Im
Zeitalter der Information können mathematische Fehler zu einer Katastrope
führen. Der Mars Orbiter (Erkundungssatellit)
stürzte ab, weil die Ingenieure vergessen hatten, metrische Abmessungen umzurechnen.
JPMorgan Chase’s „London Whale“ ging schief, zum
Teil, weil der Modellierer durch eine Summe statt durch einen Durchschnitt
dividiert worden ist. Und genau so zerstört ein Excel Kodierungsfehler die
Volkswirtschaften der westlichen Welt.
So
beschreibt Paul Krugman in seiner
lesenswerten Kolumne (“The Excell
Depression”) am Freitag in NYTimes, was bisher geschehen
ist: Anfang 2010 legten zwei Harvard-Ökonomen Carmen Reinhart und Kenneth
Rogoff eine Forschungsarbeit („Growth
in a Time of Debt“) vor, indem sie einen kritischen „Grenzwert“ als
Wendepunkt für die Staatsverschuldung ausmachen. Wenn Schulden 90% des BIP
übersteigen, behaupten die Autoren, dann schrumpft die Wirtschaft scharf.
Reinhart
und Rogoff (R&R) genossen Anerkennung dank einem weithin bewunderten
älteren Buch über die Geschichte der Finanzkrise mit einem perfekten Timing.
Die Forschungsarbeit kam gerade nach dem Ausbruch der Griechenland-Krise und
spielte die Hauptrolle für die Anhänger von Haushaltskonsolidierung von Stimulus auf Austerity zu schwenken. Die These wurde daraufhin sofort berühmt
und sie war laut Krugman sicherlich eine der einflussreichsten wirtschaftlichen
Analysen der letzten Jahre.
Tatsächlich
standen Reinhart und Rogoff von Anfang an einer erheblichen Kritik gegenüber.
Sobald das Paper veröffentlicht wurde, deuteten viele Ökonomen darauf hin, dass
eine negative Korrelation zwischen Schulden und Wirtschaftswachstum nicht
bedeute, dass hohe Verschuldung schwaches Wachstum verursache. Es könnte ebenso
leicht anders herum sein, sodass schwaches Wirtschaftswachstum zu hohen
Schulden führe.
Im
Lauf der Zeit ist ein weiteres Problem entstanden: andere Forscher konnten die
Ergebnisse von R & R nicht replizieren. Schliesslich wurde das Rätsel der
unwiederholbaren Ergebnisse gelöst. (1) Die Autoren haben einige Daten ausgelassen.

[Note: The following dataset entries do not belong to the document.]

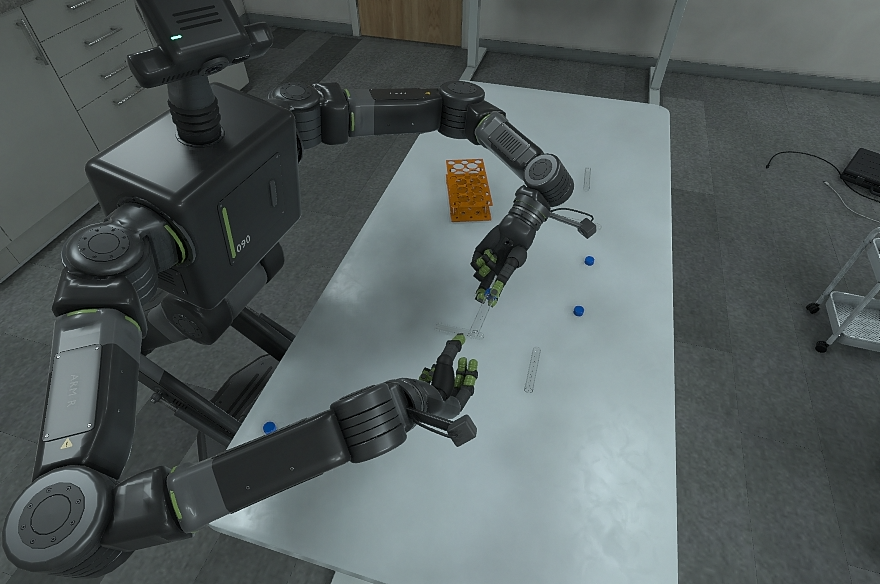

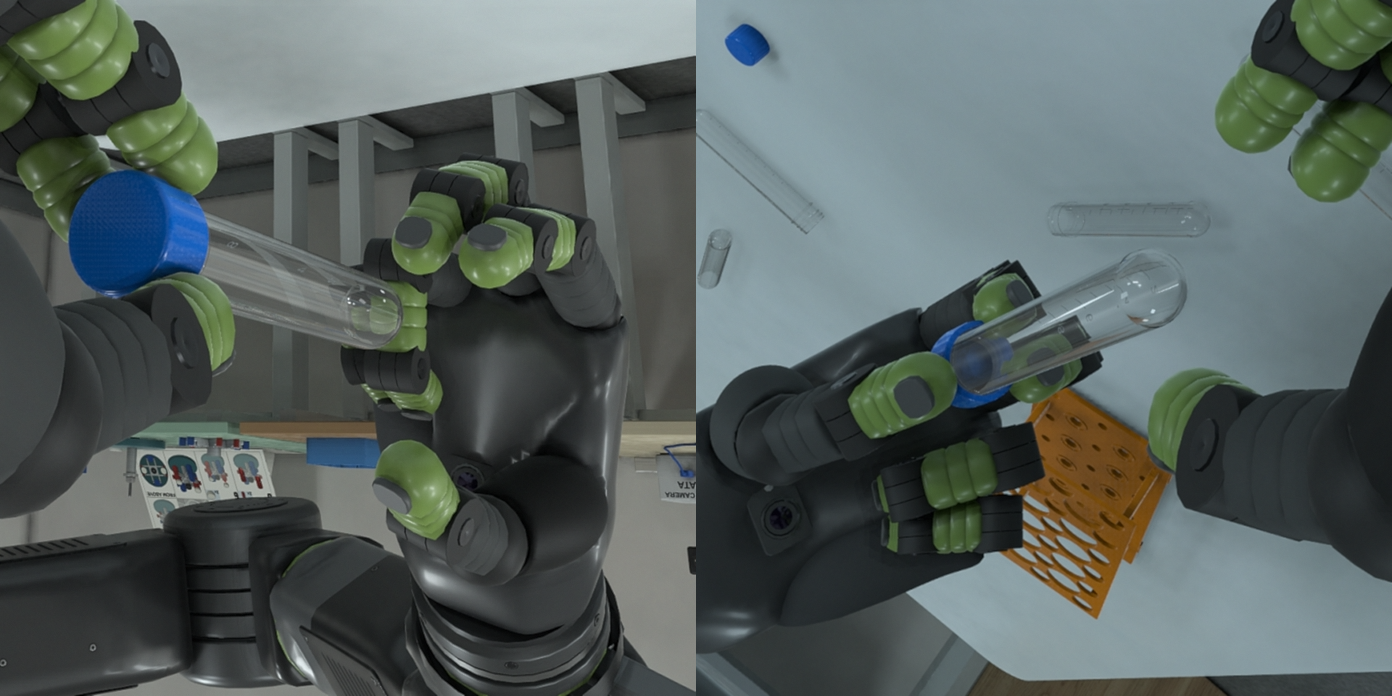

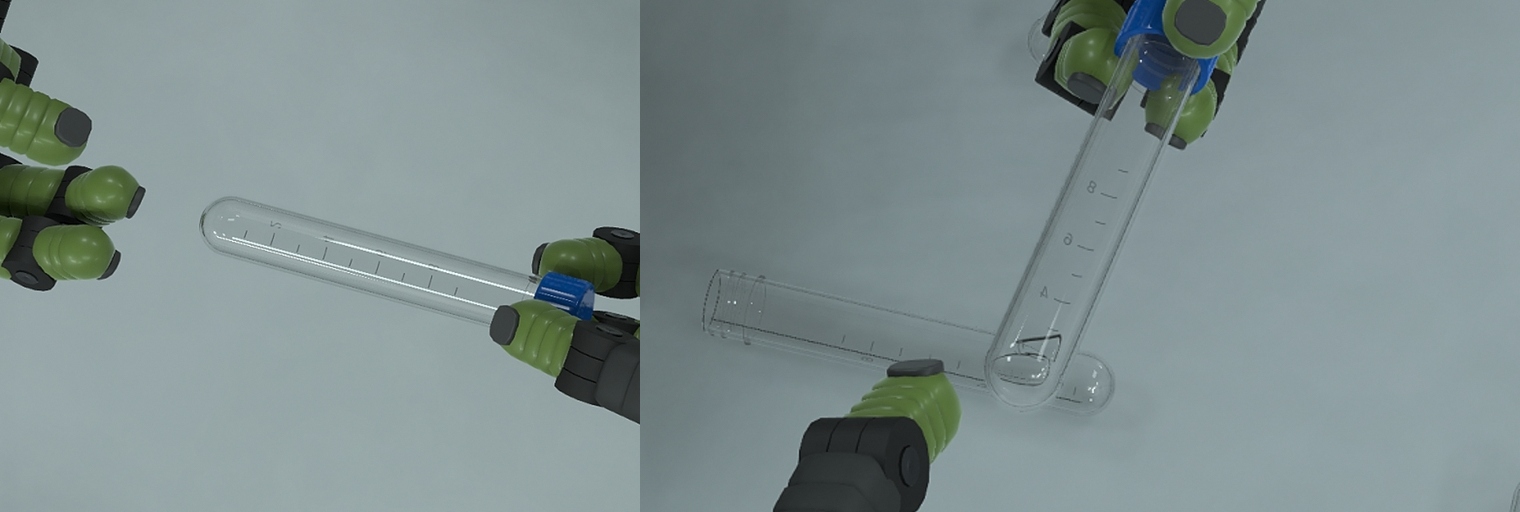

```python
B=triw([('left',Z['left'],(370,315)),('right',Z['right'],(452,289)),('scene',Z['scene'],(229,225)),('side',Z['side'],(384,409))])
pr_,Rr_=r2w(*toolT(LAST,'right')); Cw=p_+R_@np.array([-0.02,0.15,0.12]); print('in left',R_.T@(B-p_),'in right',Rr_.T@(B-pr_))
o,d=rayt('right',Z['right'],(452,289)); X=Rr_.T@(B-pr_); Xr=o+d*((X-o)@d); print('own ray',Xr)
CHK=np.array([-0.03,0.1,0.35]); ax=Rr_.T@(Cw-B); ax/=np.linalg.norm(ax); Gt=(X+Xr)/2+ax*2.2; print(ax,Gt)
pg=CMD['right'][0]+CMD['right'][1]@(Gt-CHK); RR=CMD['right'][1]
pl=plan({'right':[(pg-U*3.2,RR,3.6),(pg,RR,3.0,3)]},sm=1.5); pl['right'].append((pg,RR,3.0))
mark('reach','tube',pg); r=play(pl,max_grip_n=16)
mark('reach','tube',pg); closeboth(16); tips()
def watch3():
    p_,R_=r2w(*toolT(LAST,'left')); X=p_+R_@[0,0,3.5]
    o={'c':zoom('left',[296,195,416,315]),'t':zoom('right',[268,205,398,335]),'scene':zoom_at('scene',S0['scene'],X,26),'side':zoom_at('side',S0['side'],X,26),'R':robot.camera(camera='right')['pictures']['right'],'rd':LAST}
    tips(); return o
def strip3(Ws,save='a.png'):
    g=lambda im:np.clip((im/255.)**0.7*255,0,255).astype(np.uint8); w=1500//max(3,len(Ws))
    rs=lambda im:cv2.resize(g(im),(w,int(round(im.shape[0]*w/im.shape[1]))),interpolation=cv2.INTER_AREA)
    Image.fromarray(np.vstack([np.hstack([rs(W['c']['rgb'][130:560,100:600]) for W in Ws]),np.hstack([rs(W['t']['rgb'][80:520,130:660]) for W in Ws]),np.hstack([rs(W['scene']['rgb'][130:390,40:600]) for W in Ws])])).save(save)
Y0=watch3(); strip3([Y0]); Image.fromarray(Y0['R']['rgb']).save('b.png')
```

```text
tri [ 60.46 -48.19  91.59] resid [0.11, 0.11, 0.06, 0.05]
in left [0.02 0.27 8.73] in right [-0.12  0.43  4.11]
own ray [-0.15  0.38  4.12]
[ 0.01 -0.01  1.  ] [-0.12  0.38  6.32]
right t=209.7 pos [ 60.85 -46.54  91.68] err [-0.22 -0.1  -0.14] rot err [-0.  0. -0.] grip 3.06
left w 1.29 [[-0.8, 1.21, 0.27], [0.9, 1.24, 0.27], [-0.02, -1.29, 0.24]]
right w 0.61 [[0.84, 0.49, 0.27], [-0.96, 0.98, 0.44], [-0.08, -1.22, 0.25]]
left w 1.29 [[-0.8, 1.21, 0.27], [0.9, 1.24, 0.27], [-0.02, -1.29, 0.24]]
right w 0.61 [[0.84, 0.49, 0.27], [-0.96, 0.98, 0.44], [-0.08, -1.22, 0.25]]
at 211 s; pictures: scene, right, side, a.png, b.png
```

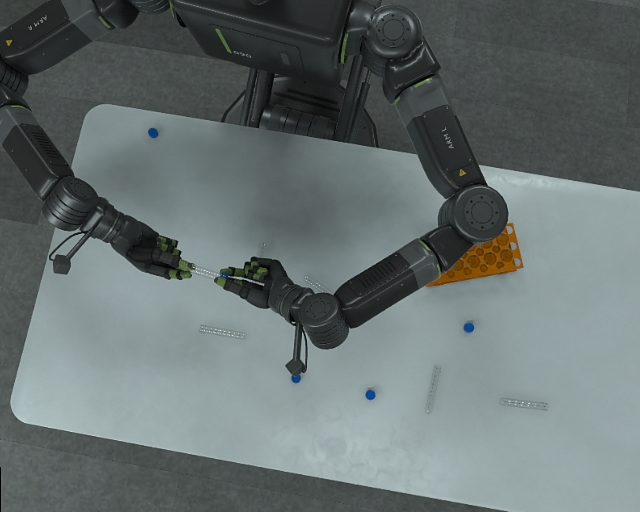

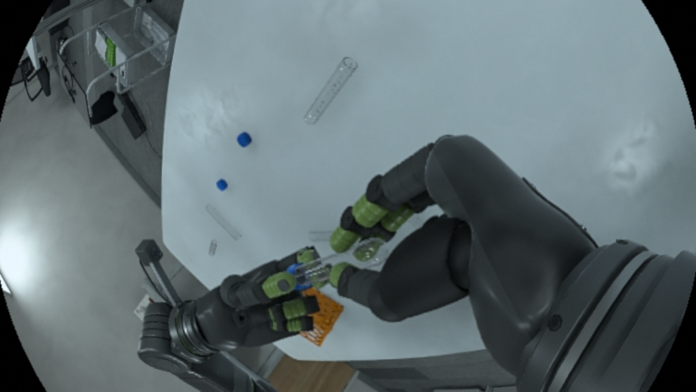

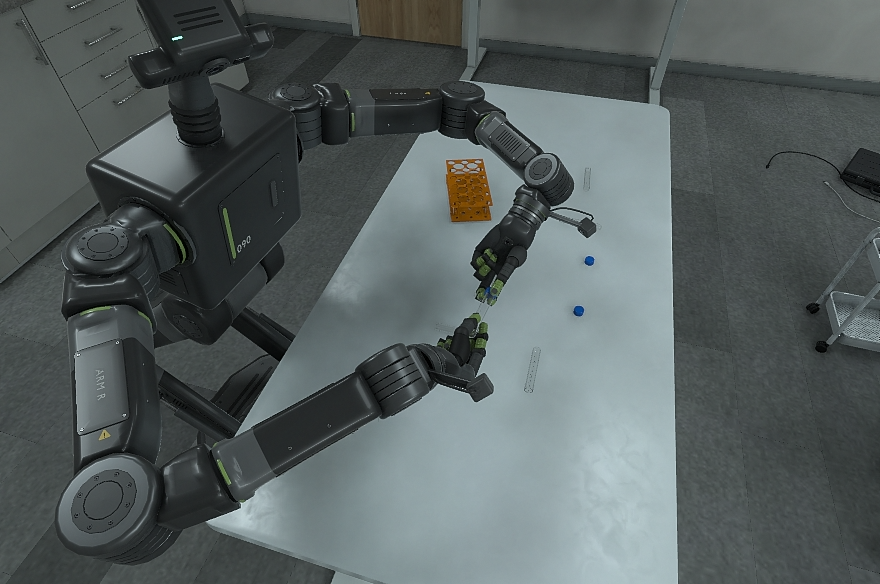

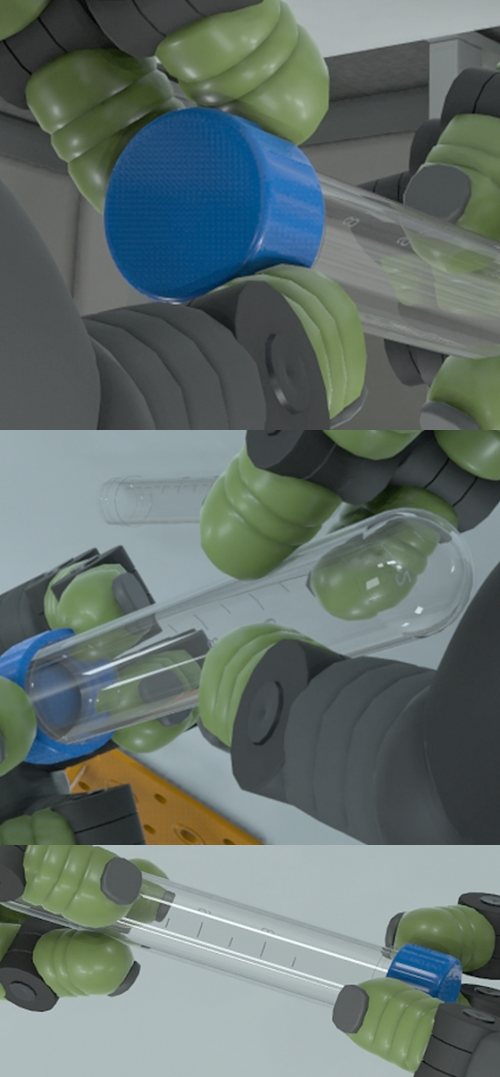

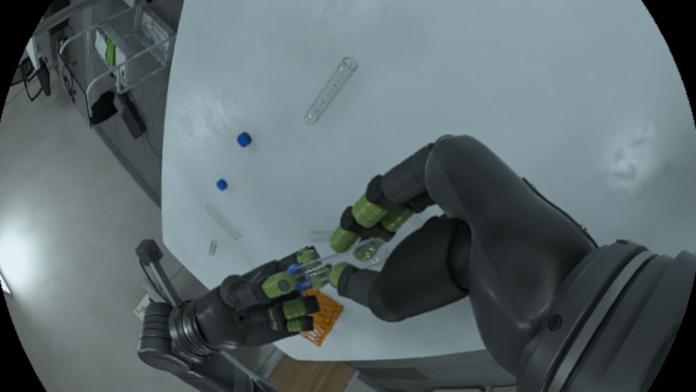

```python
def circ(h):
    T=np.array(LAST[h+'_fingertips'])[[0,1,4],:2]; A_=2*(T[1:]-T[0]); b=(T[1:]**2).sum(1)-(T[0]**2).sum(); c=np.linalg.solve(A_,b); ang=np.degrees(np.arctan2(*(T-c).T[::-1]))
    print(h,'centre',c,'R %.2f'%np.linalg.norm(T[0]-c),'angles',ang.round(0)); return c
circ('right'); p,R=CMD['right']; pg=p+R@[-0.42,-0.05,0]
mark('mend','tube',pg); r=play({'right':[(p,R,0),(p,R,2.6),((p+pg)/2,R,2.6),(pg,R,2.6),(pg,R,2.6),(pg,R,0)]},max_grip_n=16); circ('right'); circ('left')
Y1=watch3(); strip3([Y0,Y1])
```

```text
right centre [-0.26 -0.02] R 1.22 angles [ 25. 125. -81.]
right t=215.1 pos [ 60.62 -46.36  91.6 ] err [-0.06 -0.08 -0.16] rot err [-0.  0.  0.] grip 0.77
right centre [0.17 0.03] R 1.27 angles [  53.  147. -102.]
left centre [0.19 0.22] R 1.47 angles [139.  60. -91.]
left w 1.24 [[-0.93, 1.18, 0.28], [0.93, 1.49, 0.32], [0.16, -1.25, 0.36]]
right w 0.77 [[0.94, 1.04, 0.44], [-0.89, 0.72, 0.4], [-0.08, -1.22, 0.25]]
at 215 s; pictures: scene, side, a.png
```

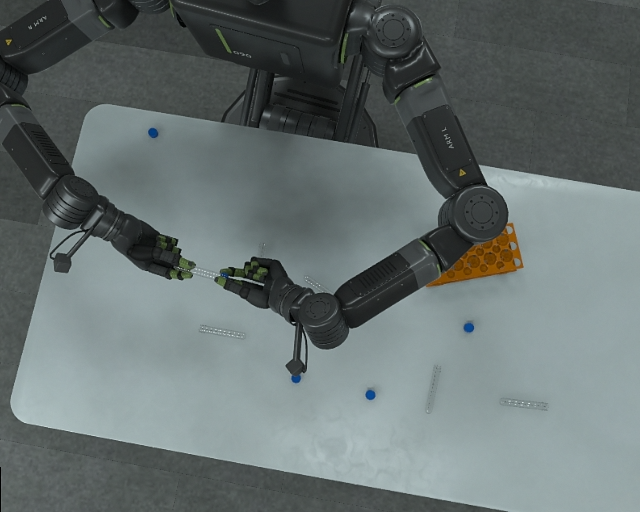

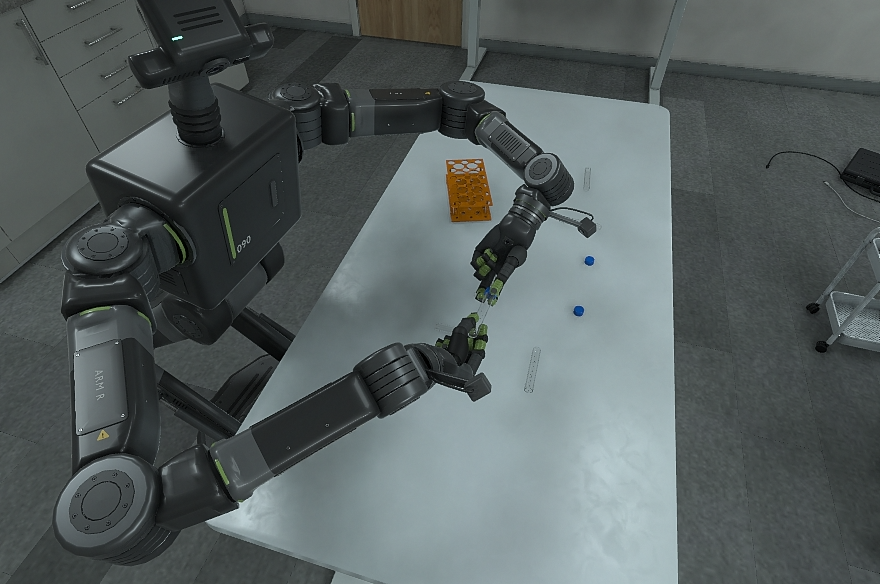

(2) Die Autoren haben ungewöhnliche und höchst fragwürdige statistische
Verfahren verwendet. Und (3) Es wurde ein Excel Kodierungsfehler begangen.
Korrigiert
man diese Merkwürdigkeiten und Fehler, kommt man zum selben Ergebnis von
anderen Forschern: es gibt eine Korrelation zwischen hoher Verschuldung und
einem langsamen Wirtschaftswachstum, aber ohne Angabe davon, was wie was
verursacht. Und es gibt überhaupt kein Anzeichen für einen „Schwellenwert“ von
90 Prozent.
Das
R & R Fiasko muss in einem breiteren Kontext mit der Austeritäts-Mania betrachtet
werden, betont Krugman: Der intensive Wunsch
der politischen Entscheidungsträger und Experten in der westlichen Welt, der
Arbeitslosigkeit den Rücken zuzudrehen und stattdesssen die Wirtschaftskrise
als Vorwand zu benutzen, um Sozialprogramme zu kürzen. Seit drei Jahren
bestehen die Anhänger der Austeritätspolitik darauf, dass schreckliche Sachen
passieren würden, wenn die Verschuldung 90% des BIP überschreite. Aber die
ökonomische Forschung belegt nichts Dergleiches. Die politischen
Entscheidungsträger gaben die Arbeitslose auf und wandten sich an die
Austerität, weil sie es wollten, nicht weil sie es mussten.
Die
Frage ist also heute, ob es sich etwas ändert, R & R vom Podest zu stürzen?
Krugman denkt so. Aber der an der University
of Princeton lehrende Wirtschaftsprofessor vermutet, dass die üblichen
Verdächtigen nun andere zweifelhafte Papers finden werden, um sie heilig zu sprechen.
Und die Depression wird sich weiter und weiter fortsetzen.